XHAGR-FM/XEAGR-AM
- Acapulco, Guerrero; Mexico;
- Frequencies: 810 kHz 105.5 MHz
- Branding: Radio Fórmula

Programming
- Format: News/talk

Ownership
- Owner: Radio Fórmula; (Transmisora Regional Radio Fórmula, S.A. de C.V.);
- Sister stations: XHACA-FM

History
- First air date: January 25, 1994 (concession) November 1994 (FM)
- Call sign meaning: Acapulco, Guerrero

Technical information
- Class: B1 (FM) B (AM)
- Power: 7 kW day/0.6 kW night
- ERP: 10 kW
- HAAT: 437.3 m
- Transmitter coordinates: 16°49′15.17″N 99°50′06.52″W﻿ / ﻿16.8208806°N 99.8351444°W

Links
- Website: radioformulaguerrero.com

= XHAGR-FM =

Radio Fórmula station in Acapulco, Guerrero

XHAGR-FM 105.5/XEAGR-AM 810 is a combo radio station in Acapulco, Guerrero.
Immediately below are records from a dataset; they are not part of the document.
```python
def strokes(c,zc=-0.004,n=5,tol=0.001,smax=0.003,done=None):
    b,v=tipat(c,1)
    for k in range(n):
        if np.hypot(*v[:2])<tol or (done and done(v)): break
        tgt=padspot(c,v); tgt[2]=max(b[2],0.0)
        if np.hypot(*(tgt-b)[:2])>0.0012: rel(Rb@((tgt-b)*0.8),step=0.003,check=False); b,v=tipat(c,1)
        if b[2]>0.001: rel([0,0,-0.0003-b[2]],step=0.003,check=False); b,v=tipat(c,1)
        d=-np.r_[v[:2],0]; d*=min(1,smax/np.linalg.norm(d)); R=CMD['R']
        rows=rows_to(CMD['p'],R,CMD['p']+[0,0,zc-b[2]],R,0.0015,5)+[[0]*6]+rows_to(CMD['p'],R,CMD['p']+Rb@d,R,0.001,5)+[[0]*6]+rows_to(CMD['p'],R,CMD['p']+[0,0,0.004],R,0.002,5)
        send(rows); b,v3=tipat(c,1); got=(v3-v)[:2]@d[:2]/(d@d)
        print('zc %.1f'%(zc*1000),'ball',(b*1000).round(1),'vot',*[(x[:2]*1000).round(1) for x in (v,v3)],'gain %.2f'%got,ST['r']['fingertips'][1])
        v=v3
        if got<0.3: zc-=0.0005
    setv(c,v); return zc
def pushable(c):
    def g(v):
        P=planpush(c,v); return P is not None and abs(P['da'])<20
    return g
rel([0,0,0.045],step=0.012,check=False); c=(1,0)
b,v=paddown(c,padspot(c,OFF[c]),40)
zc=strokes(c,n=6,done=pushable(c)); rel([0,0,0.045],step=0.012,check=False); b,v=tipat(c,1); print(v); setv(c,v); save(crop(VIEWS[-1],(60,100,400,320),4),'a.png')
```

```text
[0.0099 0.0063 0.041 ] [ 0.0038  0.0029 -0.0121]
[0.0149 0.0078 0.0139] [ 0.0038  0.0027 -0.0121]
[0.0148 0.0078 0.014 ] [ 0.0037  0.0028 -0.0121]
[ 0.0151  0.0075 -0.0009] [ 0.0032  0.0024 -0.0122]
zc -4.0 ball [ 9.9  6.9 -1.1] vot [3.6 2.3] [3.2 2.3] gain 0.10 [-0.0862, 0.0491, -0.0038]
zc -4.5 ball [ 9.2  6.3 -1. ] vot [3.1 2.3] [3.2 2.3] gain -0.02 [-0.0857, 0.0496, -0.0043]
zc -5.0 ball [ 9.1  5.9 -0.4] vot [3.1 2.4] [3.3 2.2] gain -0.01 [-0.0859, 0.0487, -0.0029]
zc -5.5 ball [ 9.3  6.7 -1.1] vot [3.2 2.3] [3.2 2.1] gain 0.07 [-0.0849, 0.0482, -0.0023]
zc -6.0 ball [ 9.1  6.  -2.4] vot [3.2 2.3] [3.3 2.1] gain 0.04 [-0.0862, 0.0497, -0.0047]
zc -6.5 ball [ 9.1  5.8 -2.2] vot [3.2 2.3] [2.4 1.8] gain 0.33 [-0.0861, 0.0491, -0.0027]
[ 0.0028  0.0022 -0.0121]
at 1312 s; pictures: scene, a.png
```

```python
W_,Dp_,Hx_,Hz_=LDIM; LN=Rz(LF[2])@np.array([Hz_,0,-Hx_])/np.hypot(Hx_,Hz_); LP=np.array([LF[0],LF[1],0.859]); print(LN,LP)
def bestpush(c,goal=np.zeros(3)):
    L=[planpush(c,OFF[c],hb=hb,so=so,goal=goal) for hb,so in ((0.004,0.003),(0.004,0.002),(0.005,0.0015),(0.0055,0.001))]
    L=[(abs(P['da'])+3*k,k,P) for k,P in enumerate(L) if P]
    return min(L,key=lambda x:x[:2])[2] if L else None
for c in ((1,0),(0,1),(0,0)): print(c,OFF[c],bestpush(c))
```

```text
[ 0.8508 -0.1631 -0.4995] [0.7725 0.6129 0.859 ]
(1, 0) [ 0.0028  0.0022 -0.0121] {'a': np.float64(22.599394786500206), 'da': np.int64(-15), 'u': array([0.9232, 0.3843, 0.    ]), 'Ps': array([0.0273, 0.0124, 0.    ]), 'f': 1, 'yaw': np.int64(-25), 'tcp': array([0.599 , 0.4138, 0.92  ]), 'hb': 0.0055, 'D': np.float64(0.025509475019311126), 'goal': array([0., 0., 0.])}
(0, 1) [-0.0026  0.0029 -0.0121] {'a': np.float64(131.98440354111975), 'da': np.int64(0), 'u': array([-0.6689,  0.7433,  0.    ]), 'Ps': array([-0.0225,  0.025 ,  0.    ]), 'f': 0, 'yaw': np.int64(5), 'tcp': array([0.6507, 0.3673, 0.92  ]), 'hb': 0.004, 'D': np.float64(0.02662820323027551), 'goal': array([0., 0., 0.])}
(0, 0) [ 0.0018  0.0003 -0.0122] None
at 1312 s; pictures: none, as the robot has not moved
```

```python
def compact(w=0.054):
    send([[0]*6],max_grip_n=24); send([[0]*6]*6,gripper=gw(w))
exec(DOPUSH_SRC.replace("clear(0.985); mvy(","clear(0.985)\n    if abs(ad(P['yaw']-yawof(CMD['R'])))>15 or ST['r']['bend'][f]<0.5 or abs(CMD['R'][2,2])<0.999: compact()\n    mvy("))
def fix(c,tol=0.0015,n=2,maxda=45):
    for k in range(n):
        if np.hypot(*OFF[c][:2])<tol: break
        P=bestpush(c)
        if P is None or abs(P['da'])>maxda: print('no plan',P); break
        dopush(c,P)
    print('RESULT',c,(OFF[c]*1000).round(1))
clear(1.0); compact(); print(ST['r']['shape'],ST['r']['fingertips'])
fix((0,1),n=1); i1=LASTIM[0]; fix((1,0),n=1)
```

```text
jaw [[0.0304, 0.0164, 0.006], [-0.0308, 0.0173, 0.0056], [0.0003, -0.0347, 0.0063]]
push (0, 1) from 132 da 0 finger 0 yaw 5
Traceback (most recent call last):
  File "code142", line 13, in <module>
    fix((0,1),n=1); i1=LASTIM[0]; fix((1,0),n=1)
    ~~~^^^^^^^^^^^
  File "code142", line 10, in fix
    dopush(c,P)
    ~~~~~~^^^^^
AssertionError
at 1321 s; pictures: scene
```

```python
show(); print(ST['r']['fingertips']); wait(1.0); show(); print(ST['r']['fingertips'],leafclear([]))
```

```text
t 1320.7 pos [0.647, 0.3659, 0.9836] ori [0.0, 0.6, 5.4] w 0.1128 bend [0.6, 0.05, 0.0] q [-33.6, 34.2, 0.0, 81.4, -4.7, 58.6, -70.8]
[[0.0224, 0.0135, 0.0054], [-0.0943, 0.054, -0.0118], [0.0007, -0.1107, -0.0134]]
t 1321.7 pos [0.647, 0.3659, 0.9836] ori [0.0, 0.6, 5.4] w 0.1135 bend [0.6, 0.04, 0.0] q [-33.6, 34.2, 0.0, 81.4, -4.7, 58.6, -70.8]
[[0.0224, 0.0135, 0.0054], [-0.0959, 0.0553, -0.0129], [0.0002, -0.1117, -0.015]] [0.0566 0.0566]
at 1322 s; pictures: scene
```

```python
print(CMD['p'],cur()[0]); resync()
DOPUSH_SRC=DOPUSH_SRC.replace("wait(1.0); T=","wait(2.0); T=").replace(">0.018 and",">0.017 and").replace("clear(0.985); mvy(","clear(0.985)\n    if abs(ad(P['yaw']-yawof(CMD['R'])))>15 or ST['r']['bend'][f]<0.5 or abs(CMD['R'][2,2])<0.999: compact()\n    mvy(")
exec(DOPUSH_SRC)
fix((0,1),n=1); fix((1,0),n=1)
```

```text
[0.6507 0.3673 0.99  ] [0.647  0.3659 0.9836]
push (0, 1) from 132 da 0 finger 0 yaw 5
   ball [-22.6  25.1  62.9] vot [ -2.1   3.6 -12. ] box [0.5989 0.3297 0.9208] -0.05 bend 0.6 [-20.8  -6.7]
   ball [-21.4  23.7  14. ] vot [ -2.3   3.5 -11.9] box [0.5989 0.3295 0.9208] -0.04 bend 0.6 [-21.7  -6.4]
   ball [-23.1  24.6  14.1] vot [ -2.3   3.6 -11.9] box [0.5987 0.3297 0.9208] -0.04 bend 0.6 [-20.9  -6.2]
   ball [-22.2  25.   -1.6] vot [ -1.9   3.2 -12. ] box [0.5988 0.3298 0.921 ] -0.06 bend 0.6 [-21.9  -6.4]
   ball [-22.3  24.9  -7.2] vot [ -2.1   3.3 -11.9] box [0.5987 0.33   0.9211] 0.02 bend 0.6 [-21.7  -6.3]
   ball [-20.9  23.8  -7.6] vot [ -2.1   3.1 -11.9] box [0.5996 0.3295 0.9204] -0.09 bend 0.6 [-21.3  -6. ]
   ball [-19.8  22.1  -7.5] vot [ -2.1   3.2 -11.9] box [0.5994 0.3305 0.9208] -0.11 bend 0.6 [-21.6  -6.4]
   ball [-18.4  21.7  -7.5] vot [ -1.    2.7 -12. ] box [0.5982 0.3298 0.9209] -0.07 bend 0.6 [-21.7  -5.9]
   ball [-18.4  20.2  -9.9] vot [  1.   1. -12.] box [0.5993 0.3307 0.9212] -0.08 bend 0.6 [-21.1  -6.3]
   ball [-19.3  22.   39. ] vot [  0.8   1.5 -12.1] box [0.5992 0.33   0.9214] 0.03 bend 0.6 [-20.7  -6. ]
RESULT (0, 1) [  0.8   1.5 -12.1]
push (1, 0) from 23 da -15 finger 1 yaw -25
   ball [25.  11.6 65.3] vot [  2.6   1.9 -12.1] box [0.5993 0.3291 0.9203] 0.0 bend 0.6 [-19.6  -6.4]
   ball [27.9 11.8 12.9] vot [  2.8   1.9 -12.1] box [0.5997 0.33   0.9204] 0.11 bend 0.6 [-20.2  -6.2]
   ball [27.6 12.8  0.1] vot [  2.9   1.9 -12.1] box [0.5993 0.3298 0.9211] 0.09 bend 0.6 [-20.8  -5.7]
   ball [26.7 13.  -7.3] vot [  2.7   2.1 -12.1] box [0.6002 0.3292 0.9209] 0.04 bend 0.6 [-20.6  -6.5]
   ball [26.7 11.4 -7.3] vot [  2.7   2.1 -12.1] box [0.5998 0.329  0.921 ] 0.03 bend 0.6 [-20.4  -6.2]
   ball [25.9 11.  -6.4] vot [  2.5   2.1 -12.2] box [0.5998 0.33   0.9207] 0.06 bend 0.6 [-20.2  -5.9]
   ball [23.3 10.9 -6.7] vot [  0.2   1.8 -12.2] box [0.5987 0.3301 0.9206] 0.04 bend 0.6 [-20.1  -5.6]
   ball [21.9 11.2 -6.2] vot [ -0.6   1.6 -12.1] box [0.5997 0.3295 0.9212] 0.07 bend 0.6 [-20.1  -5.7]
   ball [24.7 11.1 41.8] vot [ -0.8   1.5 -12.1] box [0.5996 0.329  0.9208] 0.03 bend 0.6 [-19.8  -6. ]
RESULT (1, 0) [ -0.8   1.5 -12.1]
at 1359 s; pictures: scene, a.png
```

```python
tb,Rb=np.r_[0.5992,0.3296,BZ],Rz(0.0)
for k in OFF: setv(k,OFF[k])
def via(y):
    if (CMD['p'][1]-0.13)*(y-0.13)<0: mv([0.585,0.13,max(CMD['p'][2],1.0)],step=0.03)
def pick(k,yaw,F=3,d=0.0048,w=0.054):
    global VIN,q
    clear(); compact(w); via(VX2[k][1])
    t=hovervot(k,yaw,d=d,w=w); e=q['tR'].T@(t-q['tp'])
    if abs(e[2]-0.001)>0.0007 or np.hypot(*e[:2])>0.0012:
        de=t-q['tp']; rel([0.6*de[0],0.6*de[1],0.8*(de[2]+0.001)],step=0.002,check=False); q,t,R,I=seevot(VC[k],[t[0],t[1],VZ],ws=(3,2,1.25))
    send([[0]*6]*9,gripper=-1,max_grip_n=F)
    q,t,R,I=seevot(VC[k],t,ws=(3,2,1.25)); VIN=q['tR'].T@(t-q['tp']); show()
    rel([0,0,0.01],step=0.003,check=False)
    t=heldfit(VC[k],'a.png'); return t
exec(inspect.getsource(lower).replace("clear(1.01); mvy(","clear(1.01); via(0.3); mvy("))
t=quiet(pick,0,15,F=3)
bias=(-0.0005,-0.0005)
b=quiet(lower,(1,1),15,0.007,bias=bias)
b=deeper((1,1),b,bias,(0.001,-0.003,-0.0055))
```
It is owned by and carries the Radio Fórmula network.

==History==
XEAGR received its first concession on January 25, 1994. It was originally owned by Radio Creatividad, S.A., a subsidiary of Radiorama. That November, the station was authorized for its FM combo, XHAGR-FM 105.5. In 2000, Radio Fórmula bought the station.